Moreover, we can deduce that because all of the Ba(OH)2 will be used (0.00204mol), it can calculated that n(HCl used) = n(Ba(OH)2) * 2 = 0.00408mol.
Next, we show that: n(HCl) = 0.006 -  0.00408 = 0.00192mol, hence there are 0.00192 moles of HCl in excess.
Next, we find the concentration of HCl in the final mixture: n/v = 0.00192/(0.1) = 0.0192 molL-1
HCl is monoprotic so we can say that therefore [H+] = 0.0192molL-1
And pH = -log[H+] = log(0.032) = 1.72 (3sf)

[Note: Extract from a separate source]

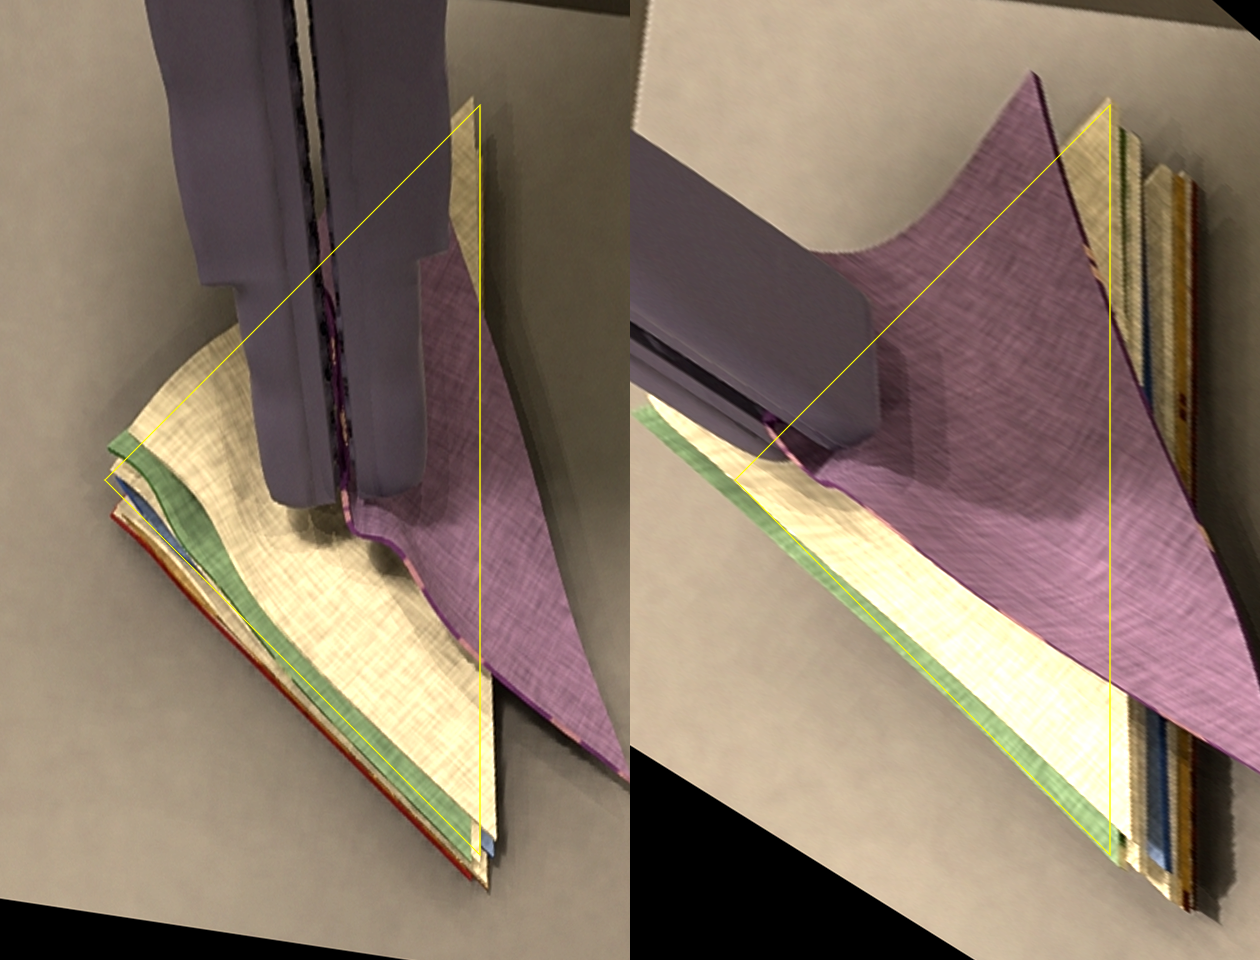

Can someone check answer including sig figs are right

[jakesilove]

The reaction for this reaction is Ba(OH)2(aq) + 2HCl(aq) --> BaCl2(aq) + H2O(l)
n(Ba(OH)2) = c*v = 0.102 * 0.02 = 0.00204mol
n(HCl) = c*v = 0.150*0.4 = 0.006mol
Because Ba(OH)2 and HCl are supposed to react in a 1:2 ratio, we can see that Ba(OH)2 is the limiting reagent.
Moreover, we can deduce that because all of the Ba(OH)2 will be used (0.00204mol), it can calculated that n(HCl used) = n(Ba(OH)2) * 2 = 0.00408mol.
Next, we show that: n(HCl) = 0.006 -  0.00408 = 0.00192mol, hence there are 0.00192 moles of HCl in excess.
Next, we find the concentration of HCl in the final mixture: n/v = 0.00192/(0.1) = 0.0192 molL-1
HCl is monoprotic so we can say that therefore [H+] = 0.0192molL-1
And pH = -log[H+] = log(0.032) = 1.72 (3sf)

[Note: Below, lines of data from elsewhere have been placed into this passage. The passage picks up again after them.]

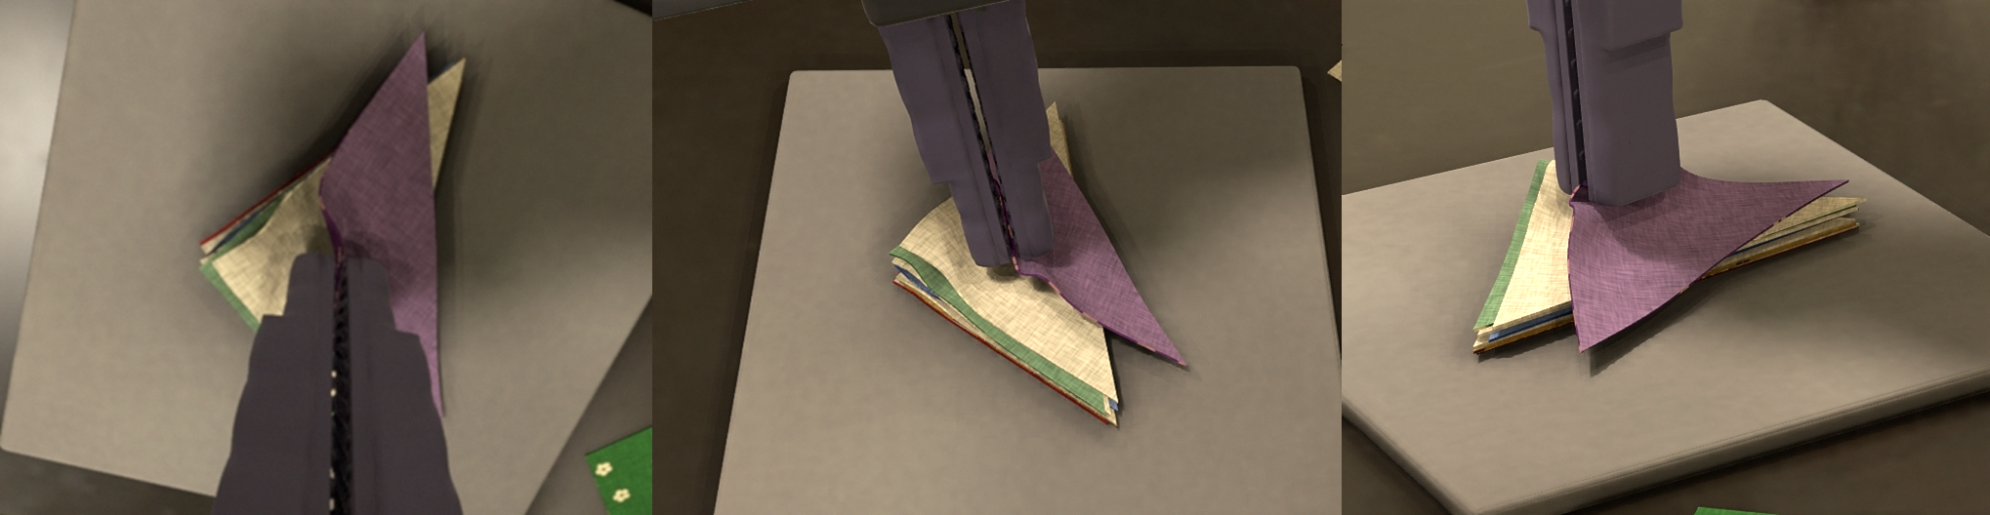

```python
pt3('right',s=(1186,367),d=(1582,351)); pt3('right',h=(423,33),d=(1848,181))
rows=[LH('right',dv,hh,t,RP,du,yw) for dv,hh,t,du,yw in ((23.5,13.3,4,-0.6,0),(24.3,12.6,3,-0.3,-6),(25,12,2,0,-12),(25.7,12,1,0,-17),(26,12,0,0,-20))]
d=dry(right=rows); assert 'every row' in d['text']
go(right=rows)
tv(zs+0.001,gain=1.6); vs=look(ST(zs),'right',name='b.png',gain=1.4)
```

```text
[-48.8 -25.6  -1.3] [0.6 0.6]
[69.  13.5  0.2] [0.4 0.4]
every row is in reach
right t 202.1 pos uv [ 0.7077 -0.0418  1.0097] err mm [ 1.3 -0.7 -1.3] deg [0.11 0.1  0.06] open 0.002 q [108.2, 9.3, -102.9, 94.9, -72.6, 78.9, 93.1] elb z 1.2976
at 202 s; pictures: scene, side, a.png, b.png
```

Can someone check answer including sig figs are right

Looks perfect!

[ProfLayton2000]

Does it matter whether we take bromine water to be Br2 or HOBr?

[wesadora]

Does it matter whether we take bromine water to be Br2 or HOBr?

Nah, both are fine (HOBr is 'more right' but they don't care cuz we're "just" HSC chem bahahaha). I just do Br2 for simplicity (but aqueous ofc)

[Cindy2k16]

Could they ask us to write the chemical formula/ draw the structural formula for the polymer and/or monomer of our chosen biopolymer?
TIA

[jakesilove]

Could they ask us to write the chemical formula/ draw the structural formula for the polymer and/or monomer of our chosen biopolymer?
TIA

I'm fairly sure you don't need to draw it, or know the empirical formulas, but you need to be able to state the name of the polymer and associated monomer

[Cindy2k16]

I'm fairly sure you don't need to draw it, or know the empirical formulas, but you need to be able to state the name of the polymer and associated monomer

oh thank goodness. Thanks!

[noonedoesnt]

I got 4.65g, which is closest to B, which is the correct answer. Anyone have an idea why its 5.30g?

[noonedoesnt]

oh thank goodness. Thanks!

I can't recall the question, maybe from a trial paper, but it asked to draw our biopolymer. Mine was PHBV, which is difficult to draw and I didn't know what to do at the time lol

[jakesilove]

I can't recall the question, maybe from a trial paper, but it asked to draw our biopolymer. Mine was PHBV, which is difficult to draw and I didn't know what to do at the time lol

I seriously doubt that it is even assessable in an HSC exam

[noonedoesnt]

I seriously doubt that it is even assessable in an HSC exam

I would really hope not!

[jakesilove]

I got 4.65g, which is closest to B, which is the correct answer. Anyone have an idea why its 5.30g?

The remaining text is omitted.